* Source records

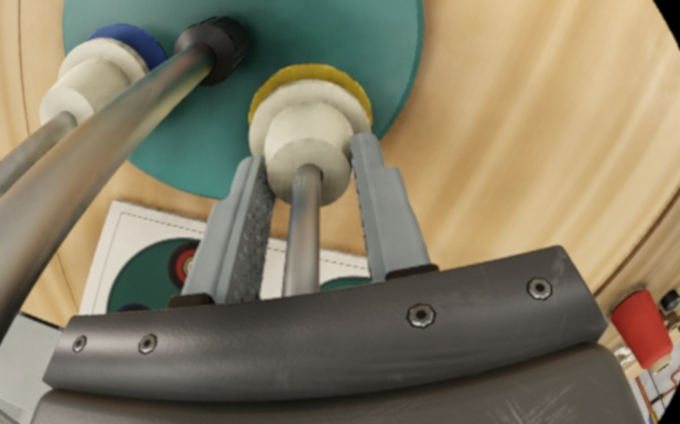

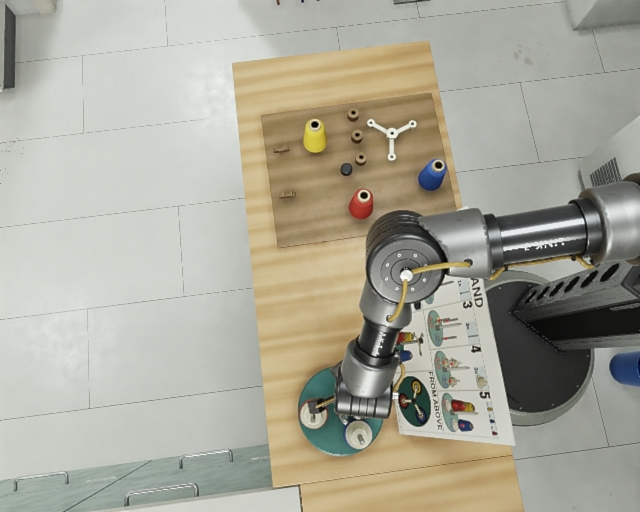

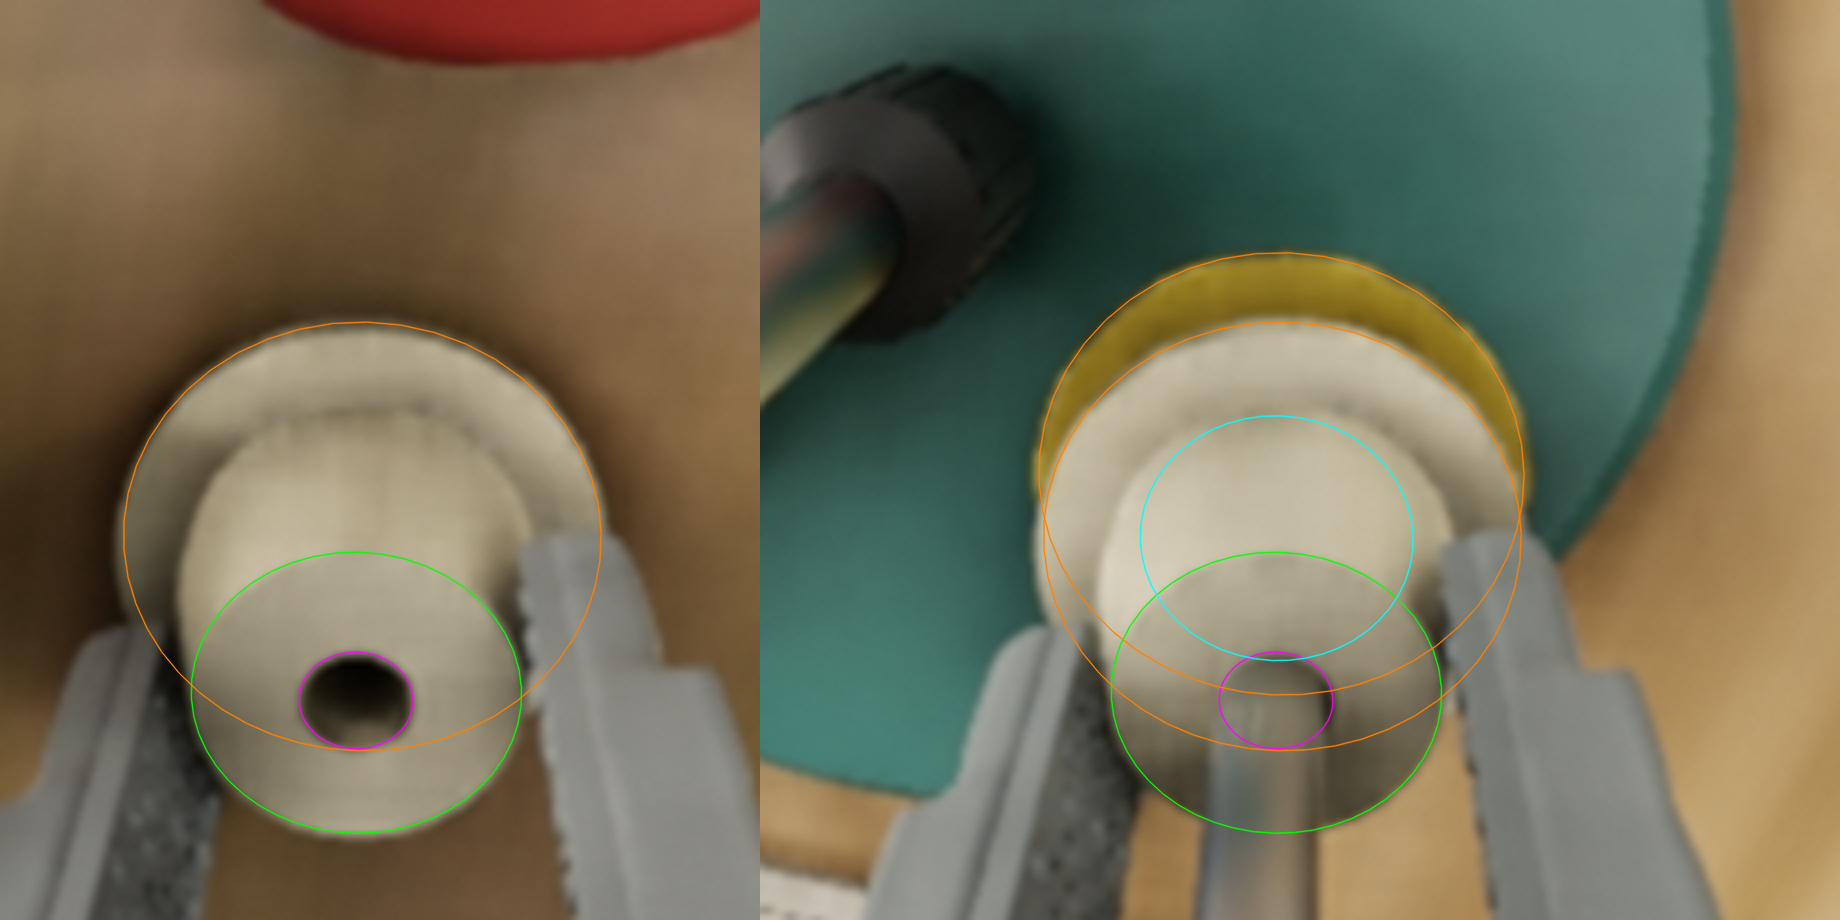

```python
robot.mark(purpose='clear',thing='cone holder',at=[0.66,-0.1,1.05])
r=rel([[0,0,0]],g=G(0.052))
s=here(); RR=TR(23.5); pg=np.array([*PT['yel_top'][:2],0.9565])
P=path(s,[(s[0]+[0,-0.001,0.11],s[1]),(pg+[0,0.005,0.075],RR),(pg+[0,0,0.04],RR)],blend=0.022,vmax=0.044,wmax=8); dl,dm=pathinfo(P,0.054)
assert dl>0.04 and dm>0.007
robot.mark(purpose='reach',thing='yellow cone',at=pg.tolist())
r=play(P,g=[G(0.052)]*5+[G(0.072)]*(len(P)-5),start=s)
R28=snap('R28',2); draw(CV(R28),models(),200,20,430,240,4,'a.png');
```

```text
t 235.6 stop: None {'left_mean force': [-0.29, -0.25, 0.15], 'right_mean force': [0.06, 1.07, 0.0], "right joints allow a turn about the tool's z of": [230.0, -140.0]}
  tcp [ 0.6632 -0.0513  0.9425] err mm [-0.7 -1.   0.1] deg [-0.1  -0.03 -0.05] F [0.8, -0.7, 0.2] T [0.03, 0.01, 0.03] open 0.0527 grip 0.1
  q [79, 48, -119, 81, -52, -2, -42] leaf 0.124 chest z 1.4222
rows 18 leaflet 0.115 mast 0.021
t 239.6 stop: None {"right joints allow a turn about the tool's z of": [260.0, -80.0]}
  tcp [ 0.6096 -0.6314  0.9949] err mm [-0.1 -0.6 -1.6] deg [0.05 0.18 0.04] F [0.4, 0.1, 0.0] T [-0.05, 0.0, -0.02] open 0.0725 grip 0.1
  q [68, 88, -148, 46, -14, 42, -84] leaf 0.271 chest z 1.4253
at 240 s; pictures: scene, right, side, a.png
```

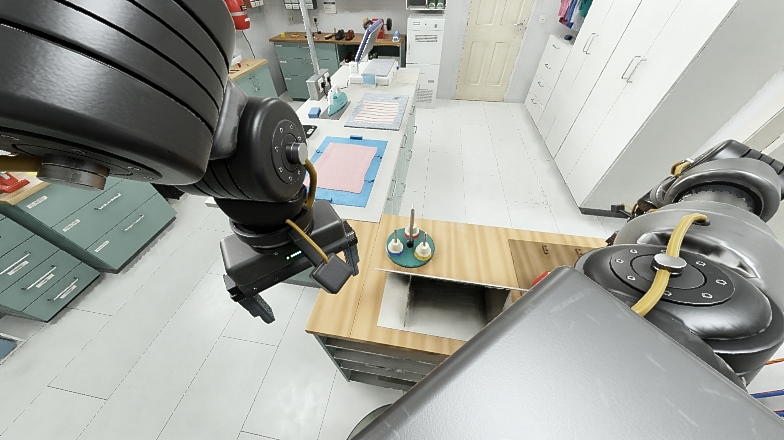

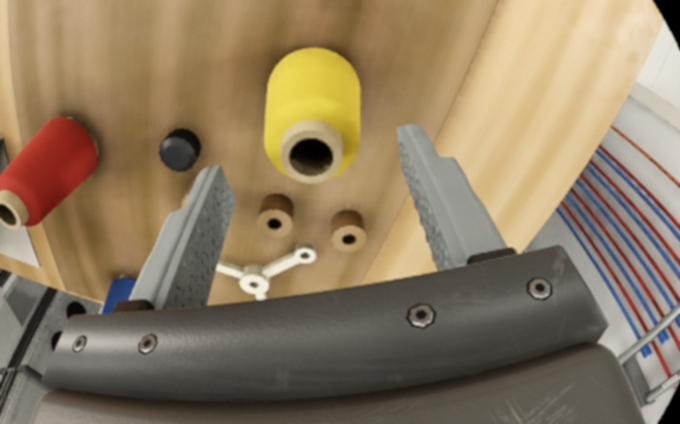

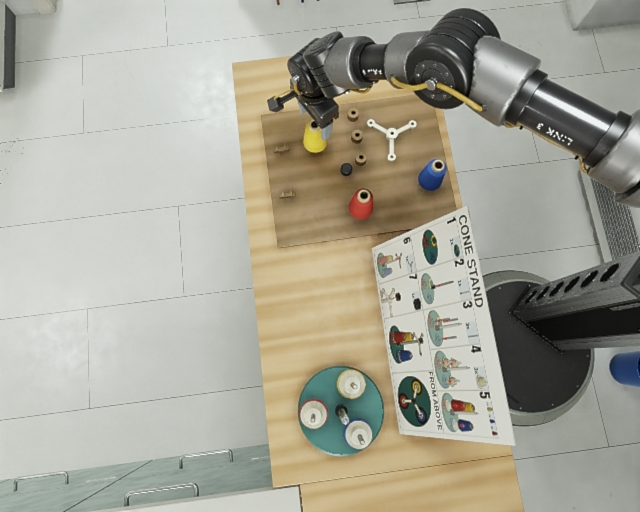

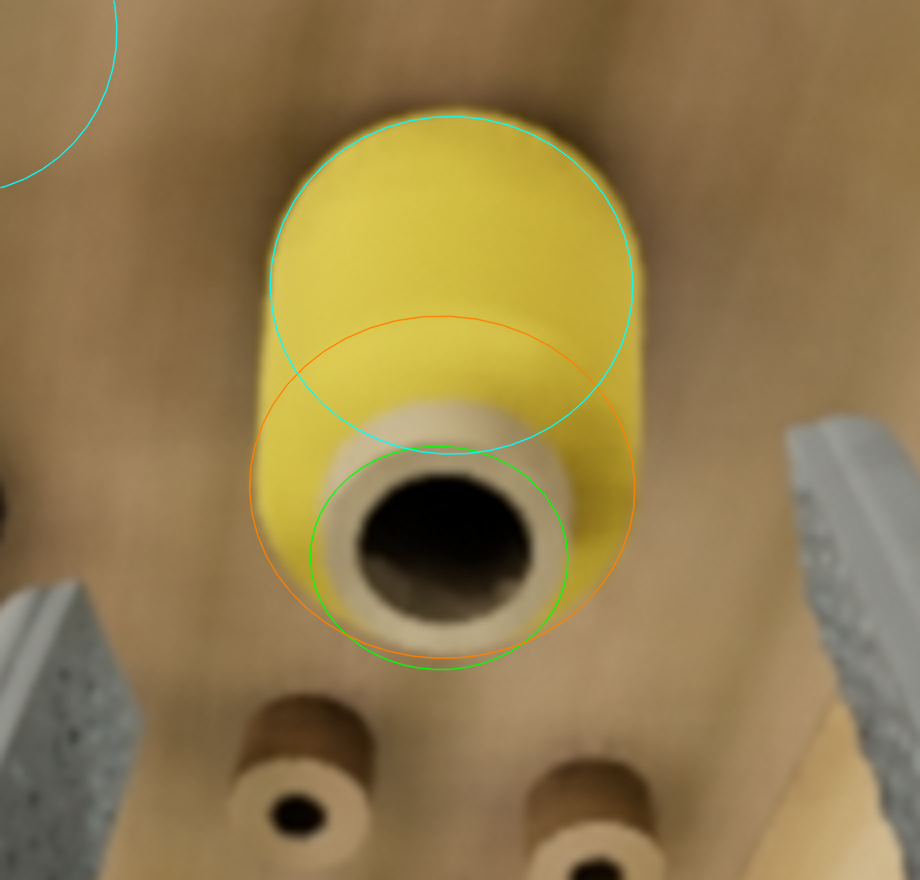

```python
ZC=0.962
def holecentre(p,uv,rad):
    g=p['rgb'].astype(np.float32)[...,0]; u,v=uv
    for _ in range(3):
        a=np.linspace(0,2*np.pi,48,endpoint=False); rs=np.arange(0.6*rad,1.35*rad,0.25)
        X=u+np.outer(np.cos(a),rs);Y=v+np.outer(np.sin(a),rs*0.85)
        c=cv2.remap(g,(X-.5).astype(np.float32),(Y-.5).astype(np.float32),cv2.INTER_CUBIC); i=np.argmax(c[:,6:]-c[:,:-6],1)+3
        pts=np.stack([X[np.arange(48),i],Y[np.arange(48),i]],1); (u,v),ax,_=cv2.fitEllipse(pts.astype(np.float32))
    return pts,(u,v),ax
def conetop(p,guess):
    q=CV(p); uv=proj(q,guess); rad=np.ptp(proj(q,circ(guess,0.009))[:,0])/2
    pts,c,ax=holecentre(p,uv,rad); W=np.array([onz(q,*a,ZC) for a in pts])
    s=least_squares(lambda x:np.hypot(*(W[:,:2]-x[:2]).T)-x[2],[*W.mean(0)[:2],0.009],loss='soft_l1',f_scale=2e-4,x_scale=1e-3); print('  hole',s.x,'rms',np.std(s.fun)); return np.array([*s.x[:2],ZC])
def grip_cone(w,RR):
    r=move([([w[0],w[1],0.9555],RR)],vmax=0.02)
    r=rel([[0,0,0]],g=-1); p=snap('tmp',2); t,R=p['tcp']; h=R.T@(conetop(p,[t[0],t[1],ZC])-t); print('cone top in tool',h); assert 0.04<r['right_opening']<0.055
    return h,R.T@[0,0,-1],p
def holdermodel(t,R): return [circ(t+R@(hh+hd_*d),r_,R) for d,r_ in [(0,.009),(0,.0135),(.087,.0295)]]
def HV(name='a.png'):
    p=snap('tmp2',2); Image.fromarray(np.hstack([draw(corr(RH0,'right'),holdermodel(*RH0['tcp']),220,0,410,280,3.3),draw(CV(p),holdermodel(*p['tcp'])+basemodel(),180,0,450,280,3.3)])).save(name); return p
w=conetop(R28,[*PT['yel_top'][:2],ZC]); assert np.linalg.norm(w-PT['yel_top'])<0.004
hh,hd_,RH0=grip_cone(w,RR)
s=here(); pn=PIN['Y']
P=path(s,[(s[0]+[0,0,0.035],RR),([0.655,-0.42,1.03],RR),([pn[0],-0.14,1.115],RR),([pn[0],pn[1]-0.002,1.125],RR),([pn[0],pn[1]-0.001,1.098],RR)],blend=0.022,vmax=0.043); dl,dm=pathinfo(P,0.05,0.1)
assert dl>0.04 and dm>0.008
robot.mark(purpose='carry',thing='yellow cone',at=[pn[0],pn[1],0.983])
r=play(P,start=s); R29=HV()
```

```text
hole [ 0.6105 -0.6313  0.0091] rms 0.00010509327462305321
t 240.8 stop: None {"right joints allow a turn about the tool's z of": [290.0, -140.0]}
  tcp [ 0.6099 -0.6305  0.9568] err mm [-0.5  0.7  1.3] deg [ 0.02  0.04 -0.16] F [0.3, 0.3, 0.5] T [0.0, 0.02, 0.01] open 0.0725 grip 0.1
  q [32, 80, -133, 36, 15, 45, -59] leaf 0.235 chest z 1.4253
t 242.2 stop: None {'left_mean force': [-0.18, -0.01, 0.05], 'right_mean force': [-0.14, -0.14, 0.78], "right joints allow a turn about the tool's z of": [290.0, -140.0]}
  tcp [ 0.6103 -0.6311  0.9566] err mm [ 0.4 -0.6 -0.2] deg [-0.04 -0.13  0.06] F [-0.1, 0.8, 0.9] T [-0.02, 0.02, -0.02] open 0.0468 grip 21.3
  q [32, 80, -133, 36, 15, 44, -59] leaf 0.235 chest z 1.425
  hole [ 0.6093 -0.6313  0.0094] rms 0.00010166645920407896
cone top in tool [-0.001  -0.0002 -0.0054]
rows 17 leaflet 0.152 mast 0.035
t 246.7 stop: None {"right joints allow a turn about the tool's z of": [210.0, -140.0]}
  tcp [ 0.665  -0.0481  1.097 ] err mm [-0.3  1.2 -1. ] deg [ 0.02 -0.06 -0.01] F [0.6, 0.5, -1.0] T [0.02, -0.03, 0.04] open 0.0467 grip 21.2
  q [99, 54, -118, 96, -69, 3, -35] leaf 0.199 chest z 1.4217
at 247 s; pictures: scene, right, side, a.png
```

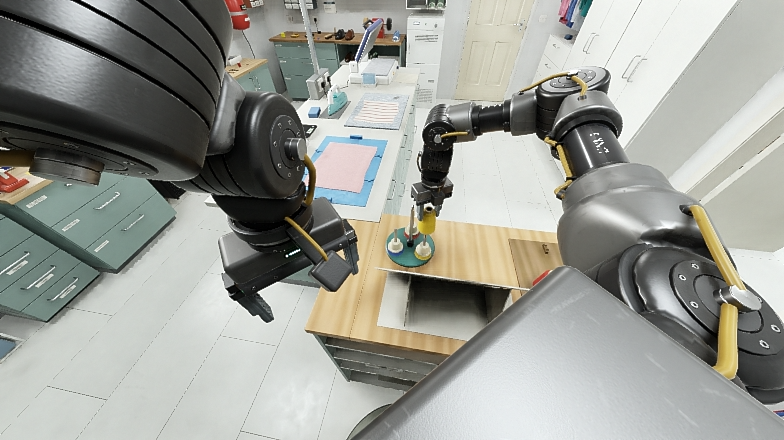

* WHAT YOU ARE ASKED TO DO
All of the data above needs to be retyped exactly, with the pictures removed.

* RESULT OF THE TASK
```python
robot.mark(purpose='clear',thing='cone holder',at=[0.66,-0.1,1.05])
r=rel([[0,0,0]],g=G(0.052))
s=here(); RR=TR(23.5); pg=np.array([*PT['yel_top'][:2],0.9565])
P=path(s,[(s[0]+[0,-0.001,0.11],s[1]),(pg+[0,0.005,0.075],RR),(pg+[0,0,0.04],RR)],blend=0.022,vmax=0.044,wmax=8); dl,dm=pathinfo(P,0.054)
assert dl>0.04 and dm>0.007
robot.mark(purpose='reach',thing='yellow cone',at=pg.tolist())
r=play(P,g=[G(0.052)]*5+[G(0.072)]*(len(P)-5),start=s)
R28=snap('R28',2); draw(CV(R28),models(),200,20,430,240,4,'a.png');
```

```text
t 235.6 stop: None {'left_mean force': [-0.29, -0.25, 0.15], 'right_mean force': [0.06, 1.07, 0.0], "right joints allow a turn about the tool's z of": [230.0, -140.0]}
  tcp [ 0.6632 -0.0513  0.9425] err mm [-0.7 -1.   0.1] deg [-0.1  -0.03 -0.05] F [0.8, -0.7, 0.2] T [0.03, 0.01, 0.03] open 0.0527 grip 0.1
  q [79, 48, -119, 81, -52, -2, -42] leaf 0.124 chest z 1.4222
rows 18 leaflet 0.115 mast 0.021
t 239.6 stop: None {"right joints allow a turn about the tool's z of": [260.0, -80.0]}
  tcp [ 0.6096 -0.6314  0.9949] err mm [-0.1 -0.6 -1.6] deg [0.05 0.18 0.04] F [0.4, 0.1, 0.0] T [-0.05, 0.0, -0.02] open 0.0725 grip 0.1
  q [68, 88, -148, 46, -14, 42, -84] leaf 0.271 chest z 1.4253
at 240 s; pictures: scene, right, side, a.png
```





```python
ZC=0.962
def holecentre(p,uv,rad):
    g=p['rgb'].astype(np.float32)[...,0]; u,v=uv
    for _ in range(3):
        a=np.linspace(0,2*np.pi,48,endpoint=False); rs=np.arange(0.6*rad,1.35*rad,0.25)
        X=u+np.outer(np.cos(a),rs);Y=v+np.outer(np.sin(a),rs*0.85)
        c=cv2.remap(g,(X-.5).astype(np.float32),(Y-.5).astype(np.float32),cv2.INTER_CUBIC); i=np.argmax(c[:,6:]-c[:,:-6],1)+3
        pts=np.stack([X[np.arange(48),i],Y[np.arange(48),i]],1); (u,v),ax,_=cv2.fitEllipse(pts.astype(np.float32))
    return pts,(u,v),ax
def conetop(p,guess):
    q=CV(p); uv=proj(q,guess); rad=np.ptp(proj(q,circ(guess,0.009))[:,0])/2
    pts,c,ax=holecentre(p,uv,rad); W=np.array([onz(q,*a,ZC) for a in pts])
    s=least_squares(lambda x:np.hypot(*(W[:,:2]-x[:2]).T)-x[2],[*W.mean(0)[:2],0.009],loss='soft_l1',f_scale=2e-4,x_scale=1e-3); print('  hole',s.x,'rms',np.std(s.fun)); return np.array([*s.x[:2],ZC])
def grip_cone(w,RR):
    r=move([([w[0],w[1],0.9555],RR)],vmax=0.02)
    r=rel([[0,0,0]],g=-1); p=snap('tmp',2); t,R=p['tcp']; h=R.T@(conetop(p,[t[0],t[1],ZC])-t); print('cone top in tool',h); assert 0.04<r['right_opening']<0.055
    return h,R.T@[0,0,-1],p
def holdermodel(t,R): return [circ(t+R@(hh+hd_*d),r_,R) for d,r_ in [(0,.009),(0,.0135),(.087,.0295)]]
def HV(name='a.png'):
    p=snap('tmp2',2); Image.fromarray(np.hstack([draw(corr(RH0,'right'),holdermodel(*RH0['tcp']),220,0,410,280,3.3),draw(CV(p),holdermodel(*p['tcp'])+basemodel(),180,0,450,280,3.3)])).save(name); return p
w=conetop(R28,[*PT['yel_top'][:2],ZC]); assert np.linalg.norm(w-PT['yel_top'])<0.004
hh,hd_,RH0=grip_cone(w,RR)
s=here(); pn=PIN['Y']
P=path(s,[(s[0]+[0,0,0.035],RR),([0.655,-0.42,1.03],RR),([pn[0],-0.14,1.115],RR),([pn[0],pn[1]-0.002,1.125],RR),([pn[0],pn[1]-0.001,1.098],RR)],blend=0.022,vmax=0.043); dl,dm=pathinfo(P,0.05,0.1)
assert dl>0.04 and dm>0.008
robot.mark(purpose='carry',thing='yellow cone',at=[pn[0],pn[1],0.983])
r=play(P,start=s); R29=HV()
```

```text
hole [ 0.6105 -0.6313  0.0091] rms 0.00010509327462305321
t 240.8 stop: None {"right joints allow a turn about the tool's z of": [290.0, -140.0]}
  tcp [ 0.6099 -0.6305  0.9568] err mm [-0.5  0.7  1.3] deg [ 0.02  0.04 -0.16] F [0.3, 0.3, 0.5] T [0.0, 0.02, 0.01] open 0.0725 grip 0.1
  q [32, 80, -133, 36, 15, 45, -59] leaf 0.235 chest z 1.4253
t 242.2 stop: None {'left_mean force': [-0.18, -0.01, 0.05], 'right_mean force': [-0.14, -0.14, 0.78], "right joints allow a turn about the tool's z of": [290.0, -140.0]}
  tcp [ 0.6103 -0.6311  0.9566] err mm [ 0.4 -0.6 -0.2] deg [-0.04 -0.13  0.06] F [-0.1, 0.8, 0.9] T [-0.02, 0.02, -0.02] open 0.0468 grip 21.3
  q [32, 80, -133, 36, 15, 44, -59] leaf 0.235 chest z 1.425
  hole [ 0.6093 -0.6313  0.0094] rms 0.00010166645920407896
cone top in tool [-0.001  -0.0002 -0.0054]
rows 17 leaflet 0.152 mast 0.035
t 246.7 stop: None {"right joints allow a turn about the tool's z of": [210.0, -140.0]}
  tcp [ 0.665  -0.0481  1.097 ] err mm [-0.3  1.2 -1. ] deg [ 0.02 -0.06 -0.01] F [0.6, 0.5, -1.0] T [0.02, -0.03, 0.04] open 0.0467 grip 21.2
  q [99, 54, -118, 96, -69, 3, -35] leaf 0.199 chest z 1.4217
at 247 s; pictures: scene, right, side, a.png
```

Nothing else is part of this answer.